Direito penal

Deitado em berço esplêndido

Felizmente, tem curso na Câmara dos Deputados o projeto de lei 2016/2015, que pretende eliminar essa lacuna.

Por Vladimir Aras

Segundo recente relatório que o GAFI (ou FATF, na sigla em inglês) apresentou aos membros do G-20, na cúpula realizada em Antália, na Turquia, entre 194 países analisados, somente 4 não criminalizam o financiamento do terrorismo. São eles a República Tcheca, a Líbia, a Palestina e o Brasil.

Felizmente, tem curso na Câmara dos Deputados o projeto de lei 2016/2015, que pretende eliminar essa lacuna.
A proposição tramita em regime de urgência e está na reta final de votação, com a seguinte redação (original da Câmara):

Art. 6°. Receber, prover, oferecer, obter, guardar, manter em depósito, solicitar, investir, de qualquer modo, direta ou indiretamente, recursos, ativos, bens, direitos, valores ou serviços de qualquer natureza, para o planejamento, a preparação ou a execução dos crimes previstos nesta Lei:
Pena – reclusão, de quinze a trinta anos.

Parágrafo único. Incorre na mesma pena quem oferecer ou receber, obtiver, guardar, mantiver em depósito, solicitar, investir ou de qualquer modo contribuir para a obtenção de ativo, bem ou recurso financeiro, com a finalidade de financiar, total ou parcialmente, pessoa, grupo de pessoas, associação, entidade, organização criminosa que tenha como atividade principal ou secundária, mesmo em caráter eventual, a prática dos crimes previstos nesta Lei.

No substitutivo do Senado ao PL 2016/2015, o crime de financiamento do terrorismo é previsto no artigo 5º, com pena de 12 a 20 anos de reclusão e multa, com alterações no preceito incriminador.

Como quer que seja, o Brasil está em mora com a comunidade internacional, devido ao descumprimento da Convenção para a Supressão do Financiamento do Terrorismo de 1999 (Decreto 5.640/2005), que determina a criminalização dessa conduta:

Artigo 2

1. Qualquer pessoa estará cometendo um delito, em conformidade com o disposto na presente Convenção, quando, por qualquer meio, direta ou indiretamente, ilegal e intencionalmente, prover ou receber fundos com a intenção de empregá-los, ou ciente de que os mesmos serão empregados, no todo ou em parte, para levar a cabo:

a) Um ato que constitua delito no âmbito de e conforme definido em um dos tratados relacionados no anexo; ou

b) Qualquer outro ato com intenção de causar a morte de ou lesões corporais graves a um civil, ou a qualquer outra pessoa que não participe ativamente das hostilidades em situação de conflito armado, quando o propósito do referido ato, por sua natureza e contexto, for intimidar uma população, ou compelir um governo ou uma organização internacional a agir ou abster-se de agir.

O Brasil também tem descumprido a Recomendação 5 do GAFI, segundo a qual:

“Countries should criminalise terrorist financing on the basis of the Terrorist Financing Convention, and should criminalise not only the financing of terrorist acts but also the financing of terrorist organisations and individual terrorists even in the absence of a link to a specific terrorist act or acts.
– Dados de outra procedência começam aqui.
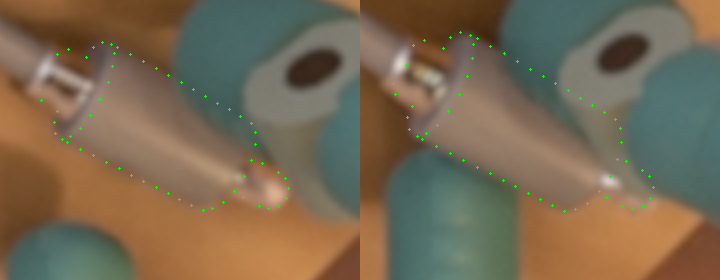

Countries should ensure that such offences are designated as money laundering predicate offences.”

Em virtude da Resolução 2178, adotada em setembro de 2014 pelo Conselho de Segurança das Nações Unidas, a nota interpretativa à Recomendação 5 do GAFI foi alterada para deixar claro que ese tipo penal também deve criminalizar o financiamento de viagens de combatentes estrangeiros (foreign terrorist fighters), uma das ameaças mais recentes a alvos ocidentais, como mostram os atentados ocorridos em Paris na chamada Sexta Feira 13 de Novembro.

Espera-se que o Congresso Nacional avance esta semana para que saiamos dessa posição desconfortável, que representa violação do direito internacional, no que se refere ao descumprimento da obrigação assumida pelo Brasil quando da ratificação da Convenção da ONU de 1999.

A mora já dura dez anos, desde a integração desse tratado ao ordenamento jurídico brasileiro. Não se pode esperar mais.